Are you a Hobbesian or a Rousseauian? Most people’s core worldview falls into one philosophical camp or the other, which usually determines where we fall on the political spectrum.
Thomas Hobbes was a 17th century philosopher who argued that deference to authority, and faith in strong leaders, the law and civic institutions are necessary to save us from ourselves. Otherwise, in his view, humans would continually fight over power and resources.
Jean-Jacque Rousseau was an 18th century philosopher who argued the opposite, believing that humans start out innocent and get corrupted by society. Private ownership of land was anathema to him, and he famously said, “You are lost if you forget that the fruits of the earth belong to all and the earth to no one!”
Hobbes was a social Darwinian over two centuries before Darwin was born. He is considered the “father of political philosophy,” which is to say, he poured the philosophical foundation for the system that is crumbling around us today.
As the Stanford Encyclopedia of Philosophy states, “Hobbes is famous for ‘social contract theory,’ the method of justifying political principles or arrangements by appeal to the agreement that would be made among rational, free and equal persons.”
“He is infamous for having used the social contract method to arrive at the astonishing conclusion that we ought to submit to the authority of an absolute—undivided and unlimited—sovereign power.”
Rousseau, on the other hand, is considered the father (again in the sexist language and practice of philosophy) of the Romantic Movement. Rousseau’s saw “philosophers as the post-hoc rationalizers of self-interest, as apologists for various forms of tyranny, and as playing a role in the alienation of the modern individual from humanity’s natural impulse to compassion.”
In short, Hobbes “tooth and claw” view of nature is the philosophy of plutocrats and autocrats on the right, whereas Rousseau’s notion that “nothing is so gentle as man in his primitive state” often underlies people’s views on the left.
For myself, I see these as two sides of the same debased coin.
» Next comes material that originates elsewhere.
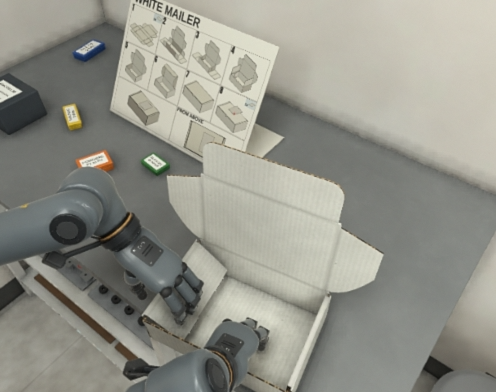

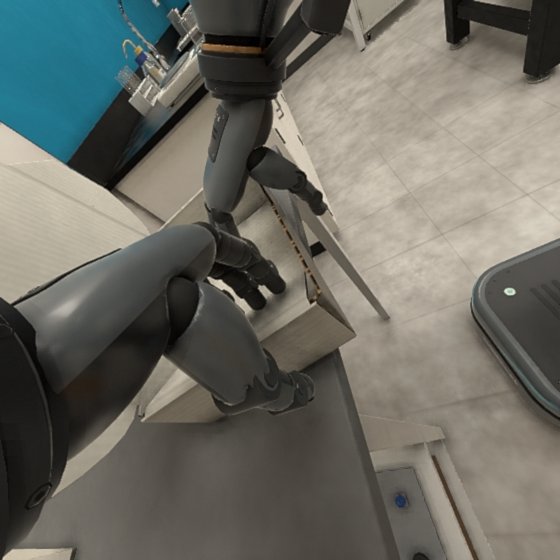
On one hand, humans are only immutably self-centered and self-interested if we accept ourselves and resign to humanity as such. On the other hand, the notion of “humanity’s natural impulse to compassion” is poppycock.
Hobbes was correct in saying that in the “state of nature,” human life was “nasty, brutish and short.” But Rousseau was correct in saying that “everything degenerates in the hands of man.”
Ironically, Hobbes is seen as a philosopher of hope, since “though violence is in our genes, we go to extraordinary lengths to contain it.” Whereas Rousseau was “consistently and overwhelmingly pessimistic that humanity will escape from a dystopia of alienation, oppression and unfreedom.”
We live in the self-fulfilling prophecy of a Hobbesian world. That’s demonstrated by an incredibly wrongheaded article in the Telegraph about a month before Donald Trump was elected, entitled, “Science shows Thomas Hobbes was right—which is why the Right-wing rule the Earth.”
Such a view fails to make the first distinction of any intelligent human being, which is between nature and human nature. Both questions have to be left open. What nature essentially is, and what humans essentially are, are unanswerable questions with certainty and finality.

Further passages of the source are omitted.